Walker V, Clayton B E, Ersser R S, Francis D E, Lilly P, Seakins J W, Smith I, Whiteman P D
Arch Dis Child. 1981 Oct;56(10):759-64. doi: 10.1136/adc.56.10.759.
A total of 795 382 infants born in north London was screened for phenylketonuria using the Guthrie test between October 1969 and December 1978. During this period it became recognised that phenylketonuria is not a single disease entity but one that encompasses a number of disorders of differing clinical and biochemical severity. The overall incidence of persistent hyperphenylalaninaemia was of the order of 7 per 100 000 births (or 1 in 15 000) and all the early treated patients made normal developmental progress. During the study there was an appreciable fall in the incidence of uncomplicated transient hyperphenylalaninaemia with or without tyrosinaemia. This reduction coincided with the change in infant feeding practice in the UK which led to lower intakes of protein and phenylalanine. It was concluded that any infant found to have a persistent blood phenylalanine concentration of 240 mumol/1 (4 mg/100 ml) or greater should be followed closely.

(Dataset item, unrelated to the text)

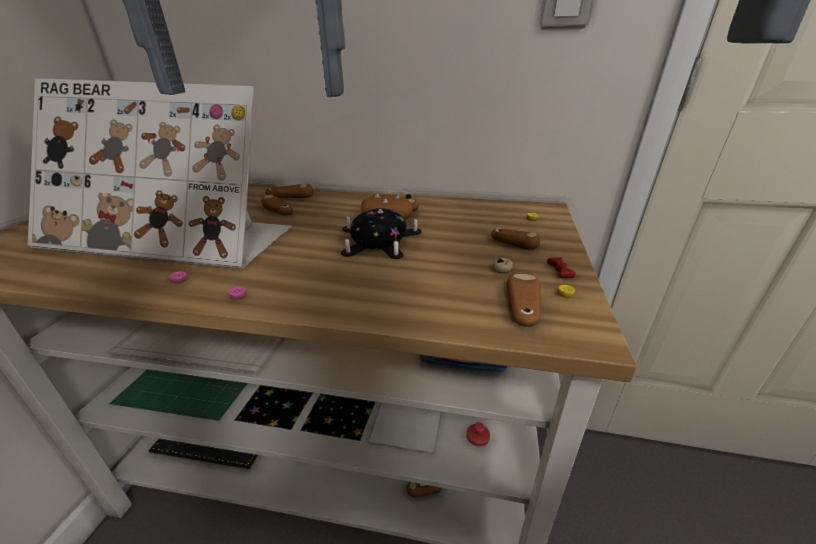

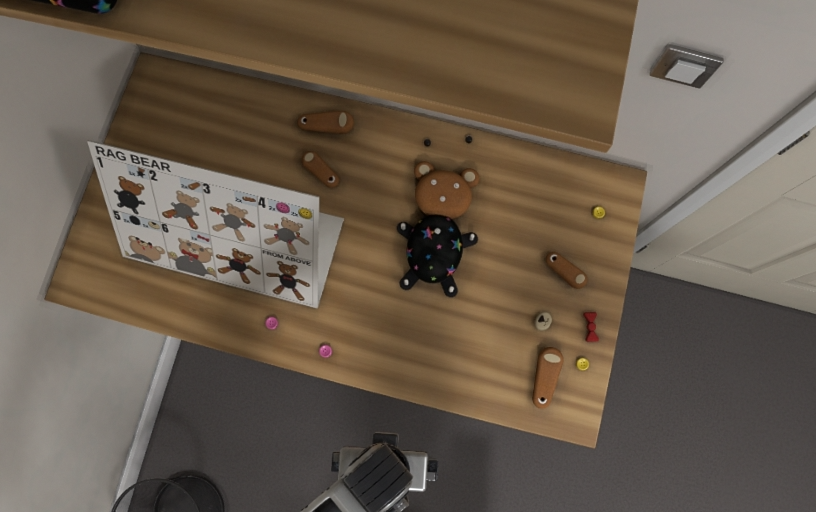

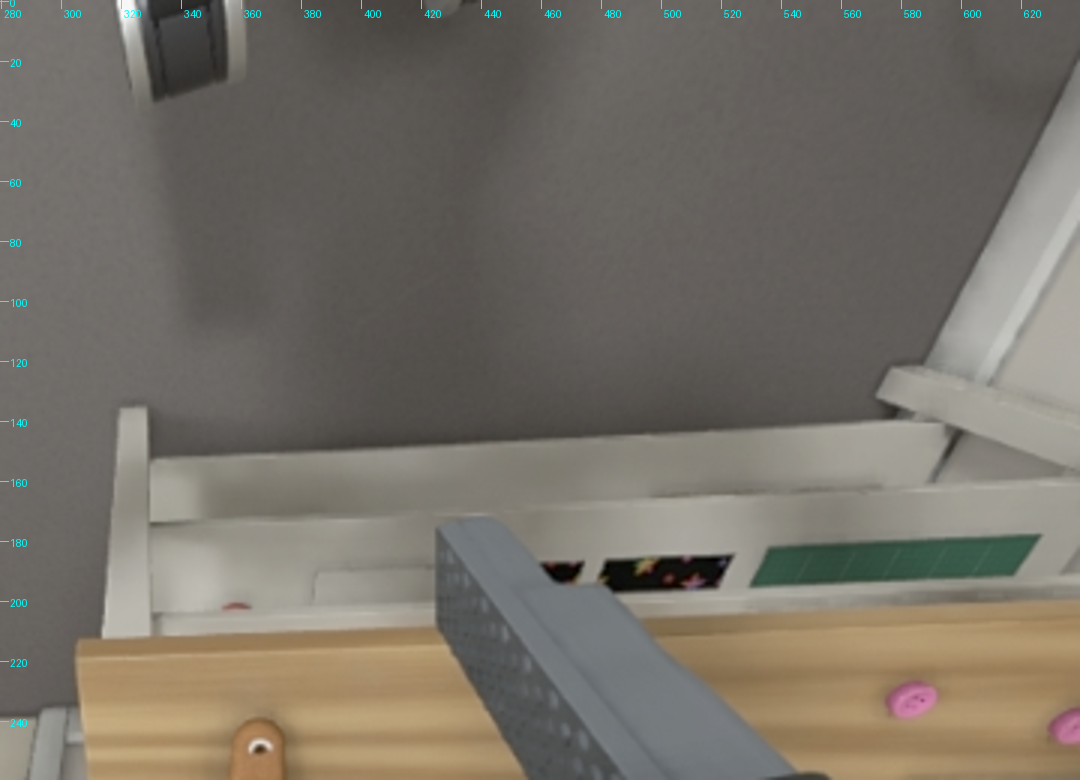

1969年10月至1978年12月期间,使用古思里试验对伦敦北部出生的795382名婴儿进行了苯丙酮尿症筛查。在此期间,人们逐渐认识到苯丙酮尿症并非单一的疾病实体,而是包含一系列临床和生化严重程度不同的病症。持续性高苯丙氨酸血症的总体发病率约为每10万例出生7例(或1/15000),所有早期接受治疗的患者发育进展正常。在研究期间,无论有无酪氨酸血症的单纯性短暂性高苯丙氨酸血症的发病率都有明显下降。这种下降与英国婴儿喂养方式的改变相吻合,这导致蛋白质和苯丙氨酸摄入量降低。得出的结论是,任何被发现血液苯丙氨酸浓度持续达到240μmol/L(4mg/100ml)或更高的婴儿都应密切随访。